They are, fundamentally, high school girl cars. They were a cheap first car. And that’s the role the bottom-end ponycars still have to fill.
Back in the day, all GM’s cars shared a pile of parts, the steering box for a Camaro came off the same line as the steering box for a Chevelle, the powertrains, the rear axles, so you had massive economies of scale. One of the many ill effects of GM’s mass abandonment of RWD back in the ’80s was that there was minimal economies of scale on something like the Camaro – maybe you could share some truck engine pieces and an S10 rear axle but that was about it.
So when Lutz says they have to move 100K of the things to break even – I’d put the problem differently. They need to be selling 30-100K of each of five very different models that share the same running gear – not necessarily body platform, but drivetrains and suspensions and brakes – in order to make the exercise a success.

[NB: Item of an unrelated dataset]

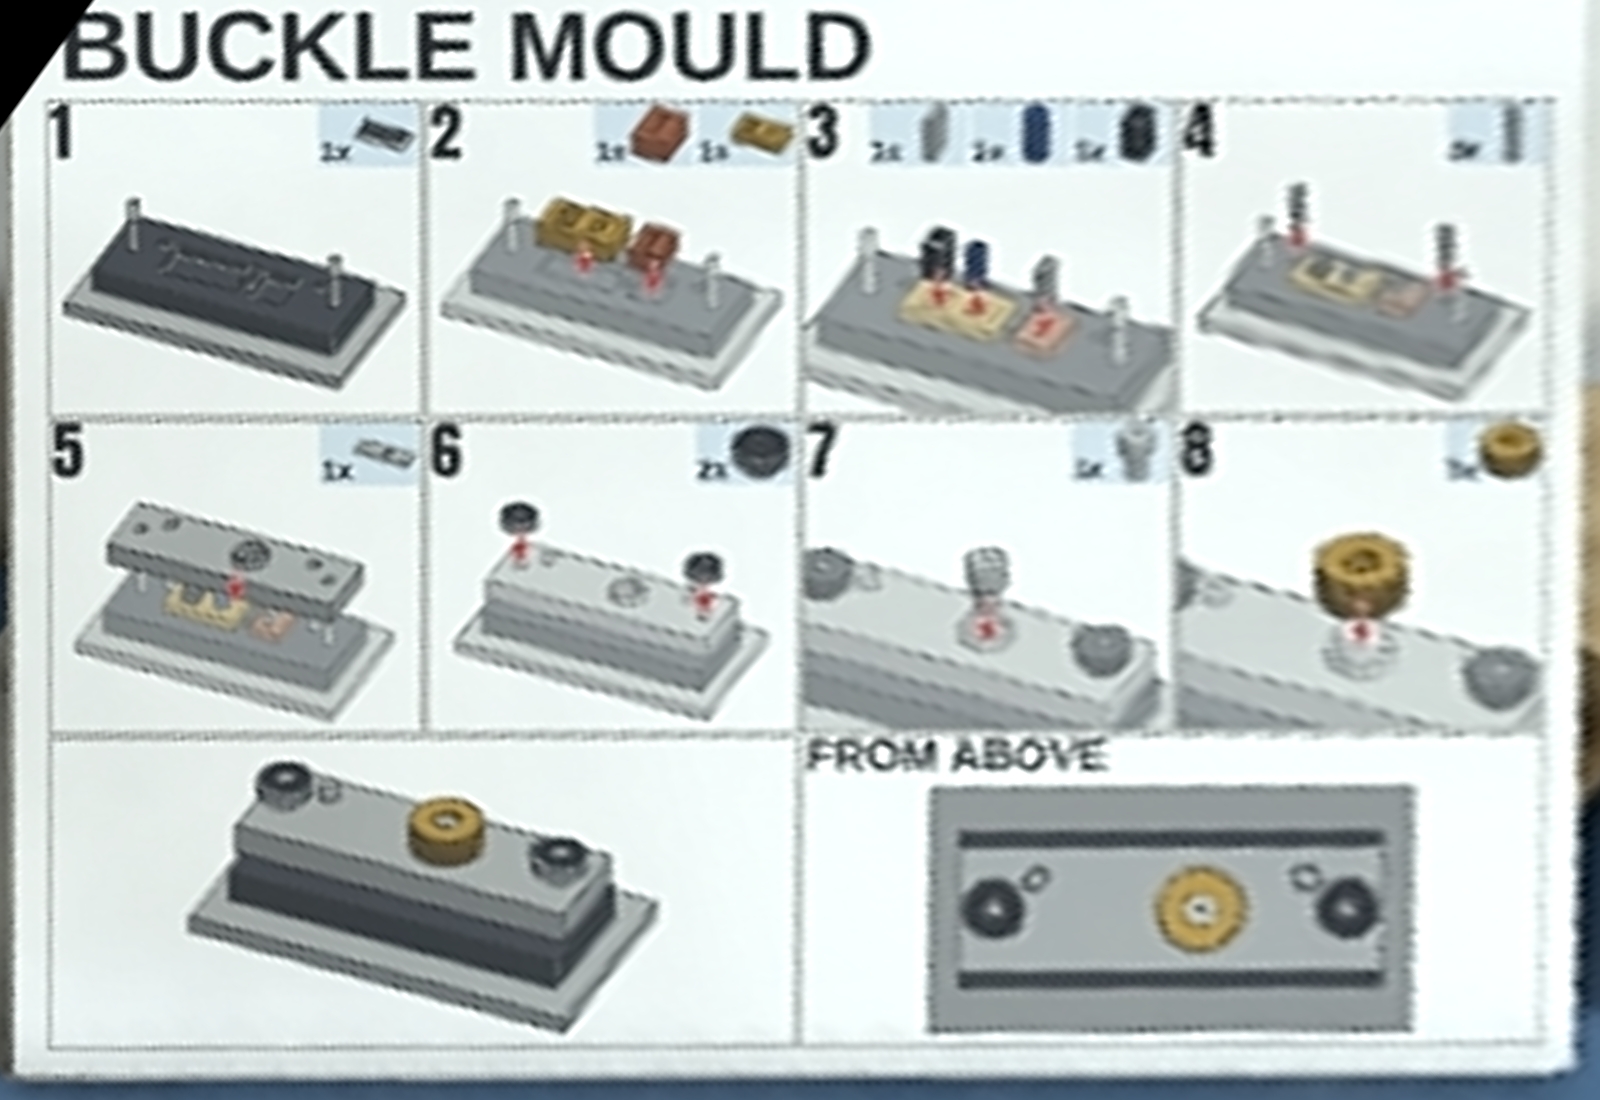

As for ‘small hatch or Cobalt or G6’ – the G6 is crap, the Cobalt’s mostly crap. And I’m not generally a fan of front-wheel drive.
BUT…the Cobalt SS is damn near the most fun you can have on four wheels. It still looks like a sow’s ear but it’s ALL silk purse underneath. It has VW/Honda-levels of mechanical refinement, it’s faster than a Mazdaspeed3 around any track you can name and it doesn’t beat you up like the Mazda does. Material quality still not VW, but it drives better.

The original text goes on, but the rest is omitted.